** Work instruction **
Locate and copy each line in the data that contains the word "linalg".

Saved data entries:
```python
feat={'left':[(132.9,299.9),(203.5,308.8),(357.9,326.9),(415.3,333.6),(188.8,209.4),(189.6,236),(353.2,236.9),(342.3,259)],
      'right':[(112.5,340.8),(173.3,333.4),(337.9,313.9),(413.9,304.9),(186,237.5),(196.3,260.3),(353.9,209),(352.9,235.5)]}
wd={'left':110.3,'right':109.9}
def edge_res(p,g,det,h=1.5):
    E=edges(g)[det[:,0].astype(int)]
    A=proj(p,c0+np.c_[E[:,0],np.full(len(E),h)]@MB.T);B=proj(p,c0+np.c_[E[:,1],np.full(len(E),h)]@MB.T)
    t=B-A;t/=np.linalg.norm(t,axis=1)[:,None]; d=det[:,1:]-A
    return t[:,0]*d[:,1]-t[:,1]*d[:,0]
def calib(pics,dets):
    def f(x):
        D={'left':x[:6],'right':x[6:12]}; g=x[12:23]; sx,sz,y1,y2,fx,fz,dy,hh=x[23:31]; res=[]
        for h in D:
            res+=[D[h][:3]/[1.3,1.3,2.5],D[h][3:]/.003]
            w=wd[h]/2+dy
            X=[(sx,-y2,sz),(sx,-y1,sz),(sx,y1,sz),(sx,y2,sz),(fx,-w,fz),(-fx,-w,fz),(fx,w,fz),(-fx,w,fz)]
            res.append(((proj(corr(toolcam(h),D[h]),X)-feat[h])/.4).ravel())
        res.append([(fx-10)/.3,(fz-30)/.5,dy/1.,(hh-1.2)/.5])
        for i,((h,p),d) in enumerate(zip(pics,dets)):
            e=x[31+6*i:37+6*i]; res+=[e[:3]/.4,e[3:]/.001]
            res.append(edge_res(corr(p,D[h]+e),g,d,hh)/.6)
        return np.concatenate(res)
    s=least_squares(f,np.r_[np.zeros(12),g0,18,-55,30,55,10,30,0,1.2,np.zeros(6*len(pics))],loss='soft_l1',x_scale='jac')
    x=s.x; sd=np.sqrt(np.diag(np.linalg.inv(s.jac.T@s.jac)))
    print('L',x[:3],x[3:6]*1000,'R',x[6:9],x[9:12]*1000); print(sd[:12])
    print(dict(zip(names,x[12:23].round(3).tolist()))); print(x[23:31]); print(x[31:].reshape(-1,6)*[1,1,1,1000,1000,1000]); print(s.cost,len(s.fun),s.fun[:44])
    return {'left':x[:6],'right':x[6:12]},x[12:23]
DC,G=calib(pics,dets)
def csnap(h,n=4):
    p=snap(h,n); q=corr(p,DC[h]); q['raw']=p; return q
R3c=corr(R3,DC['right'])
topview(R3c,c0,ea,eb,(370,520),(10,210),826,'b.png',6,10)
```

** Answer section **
    t=B-A;t/=np.linalg.norm(t,axis=1)[:,None]; d=det[:,1:]-A
    x=s.x; sd=np.sqrt(np.diag(np.linalg.inv(s.jac.T@s.jac)))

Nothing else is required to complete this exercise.